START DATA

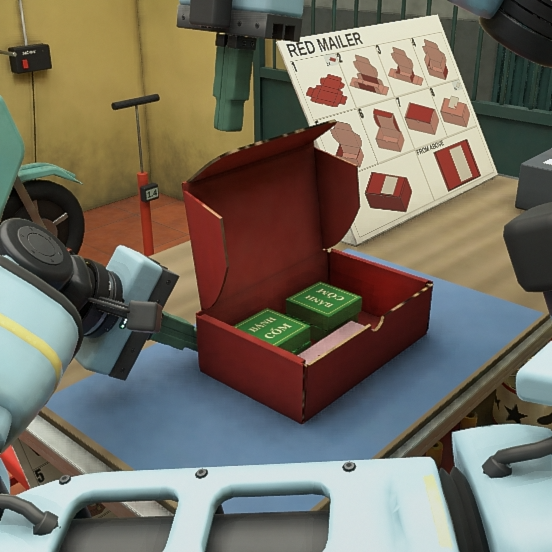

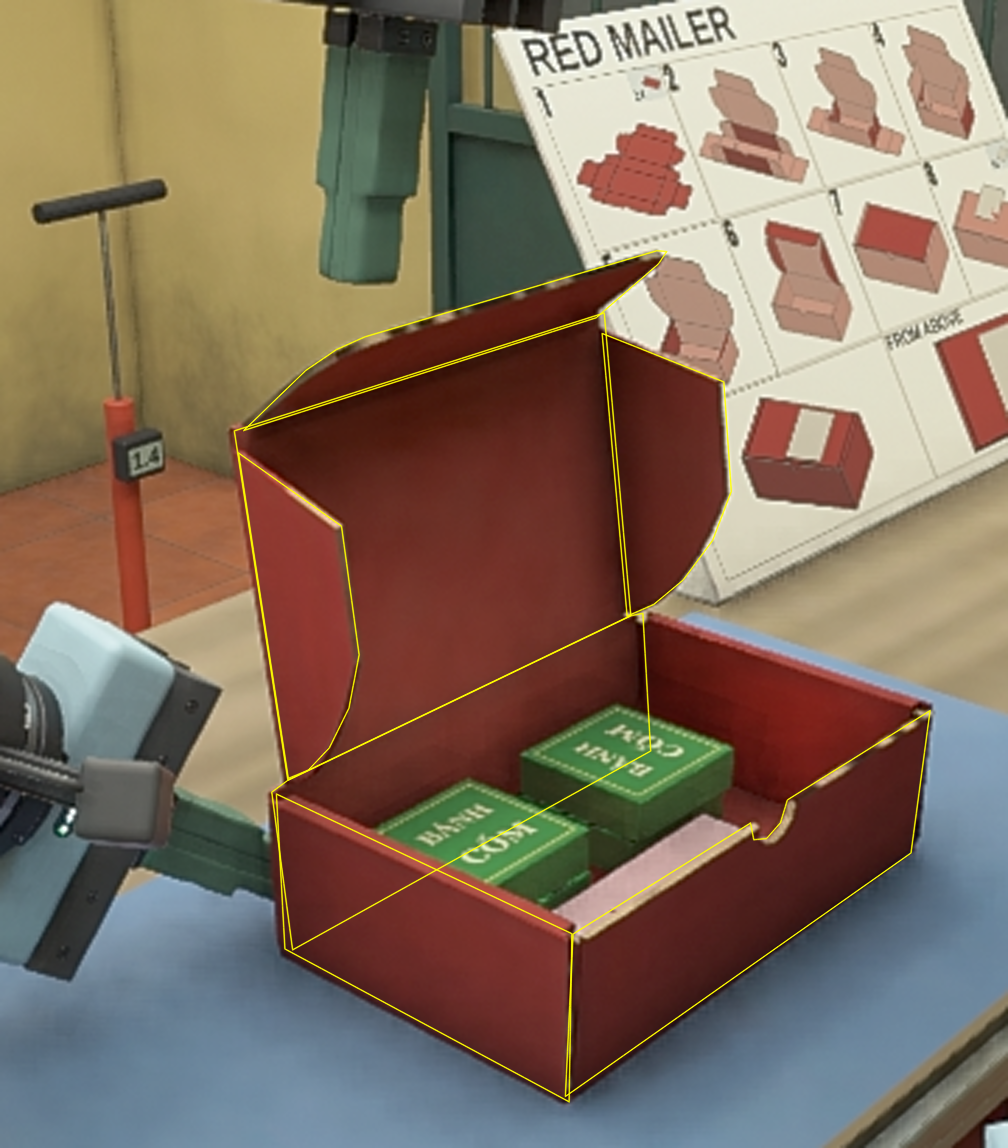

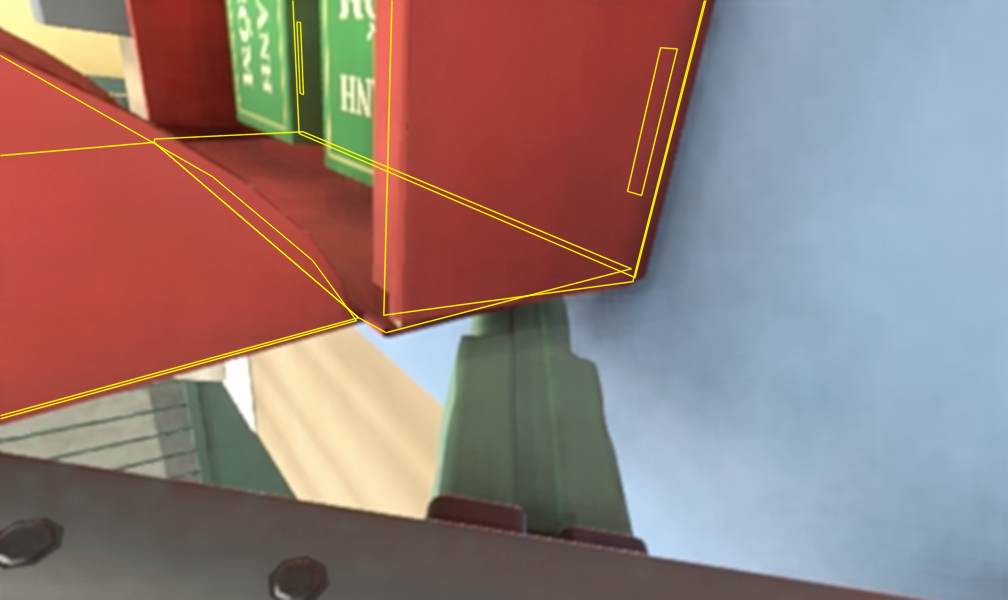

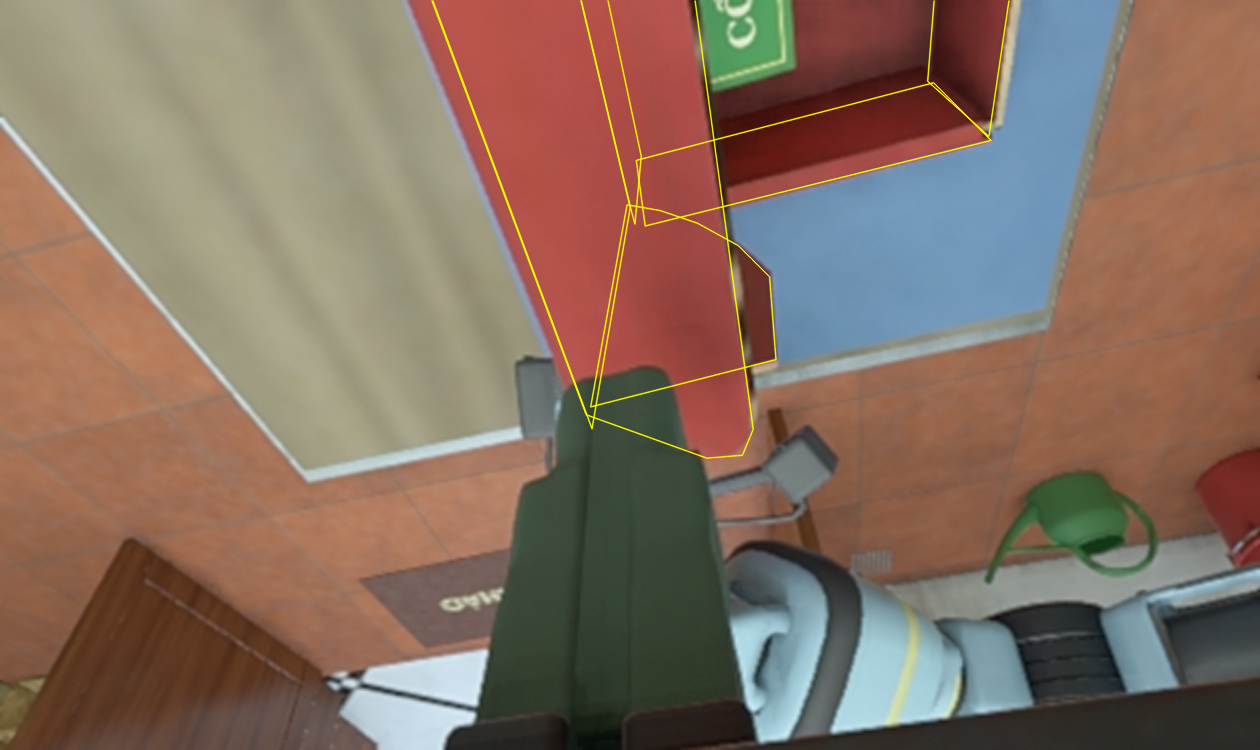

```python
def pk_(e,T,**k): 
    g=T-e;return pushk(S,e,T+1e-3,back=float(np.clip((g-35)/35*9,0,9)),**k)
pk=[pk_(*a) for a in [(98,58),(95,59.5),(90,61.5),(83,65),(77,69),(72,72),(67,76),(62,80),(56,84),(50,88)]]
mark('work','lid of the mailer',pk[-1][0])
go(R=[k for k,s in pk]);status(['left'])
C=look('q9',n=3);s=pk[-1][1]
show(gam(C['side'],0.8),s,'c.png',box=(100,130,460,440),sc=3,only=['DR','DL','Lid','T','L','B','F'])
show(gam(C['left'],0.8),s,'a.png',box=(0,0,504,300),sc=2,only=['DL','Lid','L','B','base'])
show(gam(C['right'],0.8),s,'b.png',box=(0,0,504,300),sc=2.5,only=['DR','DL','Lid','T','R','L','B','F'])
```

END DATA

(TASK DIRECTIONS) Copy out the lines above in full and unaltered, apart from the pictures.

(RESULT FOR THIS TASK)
```python
def pk_(e,T,**k): 
    g=T-e;return pushk(S,e,T+1e-3,back=float(np.clip((g-35)/35*9,0,9)),**k)
pk=[pk_(*a) for a in [(98,58),(95,59.5),(90,61.5),(83,65),(77,69),(72,72),(67,76),(62,80),(56,84),(50,88)]]
mark('work','lid of the mailer',pk[-1][0])
go(R=[k for k,s in pk]);status(['left'])
C=look('q9',n=3);s=pk[-1][1]
show(gam(C['side'],0.8),s,'c.png',box=(100,130,460,440),sc=3,only=['DR','DL','Lid','T','L','B','F'])
show(gam(C['left'],0.8),s,'a.png',box=(0,0,504,300),sc=2,only=['DL','Lid','L','B','base'])
show(gam(C['right'],0.8),s,'b.png',box=(0,0,504,300),sc=2.5,only=['DR','DL','Lid','T','R','L','B','F'])
```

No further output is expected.